There had been a case in Florida, however, when the police had ambushed the man who picked up the ransom and shot him down as he ran to escape, and only because the wounded man relented and told where his victim was a few seconds before he slid into a final coma, had they ever found the boy alive. He had been left in the boot of a parked car, and would slowly have suffocated if the police had fired a fraction straighter.
I told Tony of Nerrity's plans and he said disgustedly, 'What is he, an effing optimist?' He bit his thumbnail. 'Have to find that little nipper, won't we?'
'Hope to God.'
'Better chance in this country than anywhere else, of course.'
I nodded. Among well-meaning peoples, like the British, kidnappers were disadvantaged. Their crime was reviled, not tolerated, and the population not afraid of informing. Once the victim was safely home, the trace-and-capture machinery had proved excellent.
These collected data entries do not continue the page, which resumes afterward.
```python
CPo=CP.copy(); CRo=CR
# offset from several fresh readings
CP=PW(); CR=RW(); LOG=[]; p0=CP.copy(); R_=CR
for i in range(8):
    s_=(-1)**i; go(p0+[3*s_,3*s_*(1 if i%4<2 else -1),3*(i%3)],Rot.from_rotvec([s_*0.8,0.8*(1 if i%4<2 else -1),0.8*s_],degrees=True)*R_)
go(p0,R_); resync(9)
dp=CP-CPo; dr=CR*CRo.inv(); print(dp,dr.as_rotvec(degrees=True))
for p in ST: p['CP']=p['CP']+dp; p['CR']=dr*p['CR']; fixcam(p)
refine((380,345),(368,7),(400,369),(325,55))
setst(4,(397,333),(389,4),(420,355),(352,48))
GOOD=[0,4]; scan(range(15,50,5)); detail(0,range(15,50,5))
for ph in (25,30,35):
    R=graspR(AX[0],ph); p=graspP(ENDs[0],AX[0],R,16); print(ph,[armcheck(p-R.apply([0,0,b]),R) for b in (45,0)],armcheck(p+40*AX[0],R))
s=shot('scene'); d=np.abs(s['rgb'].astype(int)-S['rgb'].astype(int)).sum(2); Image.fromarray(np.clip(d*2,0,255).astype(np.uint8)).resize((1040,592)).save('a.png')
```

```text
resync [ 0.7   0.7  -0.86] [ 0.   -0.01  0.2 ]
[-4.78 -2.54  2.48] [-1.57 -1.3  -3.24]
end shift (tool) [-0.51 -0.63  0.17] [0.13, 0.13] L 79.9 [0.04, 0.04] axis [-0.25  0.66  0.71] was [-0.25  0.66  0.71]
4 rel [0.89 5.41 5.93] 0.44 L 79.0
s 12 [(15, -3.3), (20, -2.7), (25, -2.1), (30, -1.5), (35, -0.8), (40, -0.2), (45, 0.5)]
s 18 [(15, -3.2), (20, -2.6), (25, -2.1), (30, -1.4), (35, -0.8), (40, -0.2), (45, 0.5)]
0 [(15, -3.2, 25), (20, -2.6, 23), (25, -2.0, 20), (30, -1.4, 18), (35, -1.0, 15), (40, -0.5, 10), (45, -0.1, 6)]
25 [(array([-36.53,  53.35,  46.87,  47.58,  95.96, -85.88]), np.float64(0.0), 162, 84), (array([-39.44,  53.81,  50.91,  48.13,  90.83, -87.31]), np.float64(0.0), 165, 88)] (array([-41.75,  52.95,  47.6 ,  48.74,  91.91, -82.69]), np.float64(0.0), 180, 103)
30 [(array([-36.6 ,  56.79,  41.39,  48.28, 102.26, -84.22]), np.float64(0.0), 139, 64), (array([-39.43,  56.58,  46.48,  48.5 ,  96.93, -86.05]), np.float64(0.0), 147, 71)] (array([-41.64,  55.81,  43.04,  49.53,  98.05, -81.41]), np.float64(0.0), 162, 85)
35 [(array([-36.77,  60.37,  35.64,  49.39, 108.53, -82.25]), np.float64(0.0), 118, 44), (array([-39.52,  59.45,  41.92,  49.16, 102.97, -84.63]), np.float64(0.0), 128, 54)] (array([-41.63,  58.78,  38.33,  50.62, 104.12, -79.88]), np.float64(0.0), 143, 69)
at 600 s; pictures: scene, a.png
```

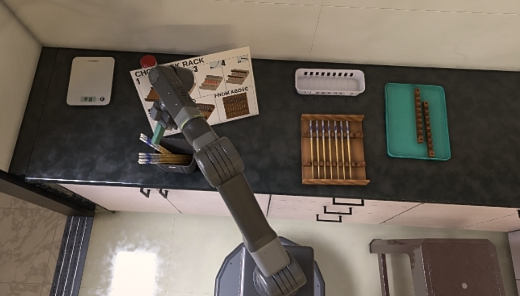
Finding the hide-out before the pay-off was easier in Britain than in Italy, but still dauntingly difficult: and most successes along that line had come from coincidence, from nosey neighbours, and from guessing who had done the kidnap because of the close knowledge inadvertently revealed of the victim's private life.
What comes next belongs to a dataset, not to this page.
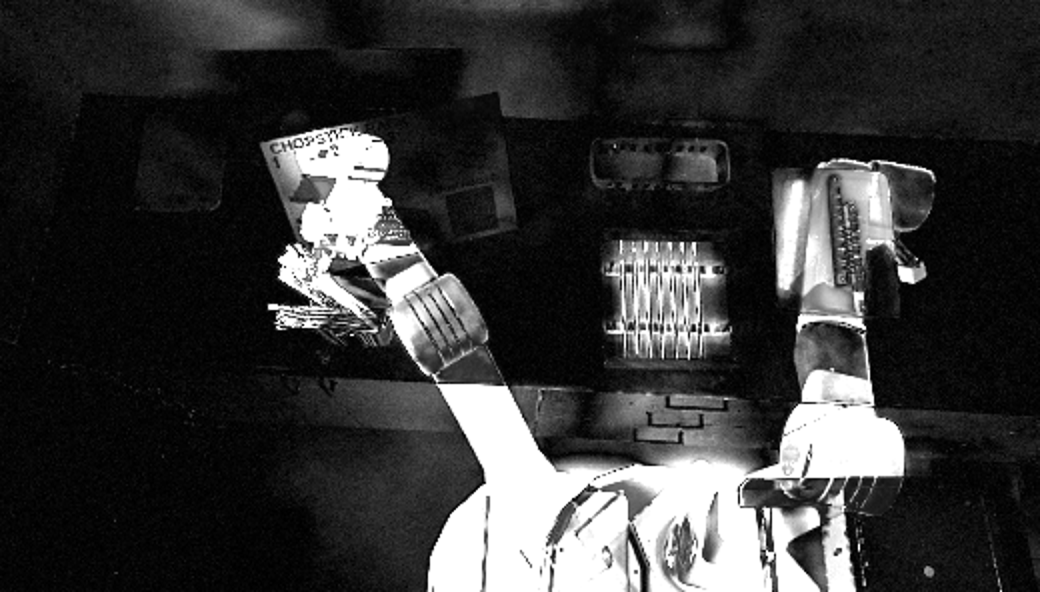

'No one knew my daughter was going to be at that dance except her boy-friend,' one grief-stricken father had told us: and sure enough her apparently shattered boy-friend had organised the extortion - that time without the girl's knowledge, which wasn't always so. Collusion with the 'victim' had to be considered every time, human greed being what it was. The girl in that case had been found and freed without a ransom being paid, but she'd had a worse time in captivity than Alessia and the last I'd heard she was being treated for deep prolonged depression.
'I think I'll just mosey around a bit where the boats are,' Tony said. 'Can I borrow your car? You can use Miranda's if you're desperate. Do you mind if I go home later for some gear? I'll see you at effing breakfast.'
'Don't crunch it,' I said, giving him the keys.
'As if I would.'
I spent the evening eating the hotel's very reasonable dinner and packing Miranda's belongings. Dominic's clothes, quiet and folded, filled a neat small suitcase. I put his cuddly toys, a teddy and a Snoopy, in beside them, and shut the lid: and thought of him, so defenceless, so frightened, and knew that it was because of people like him and Alessia that what I was doing was a job for life.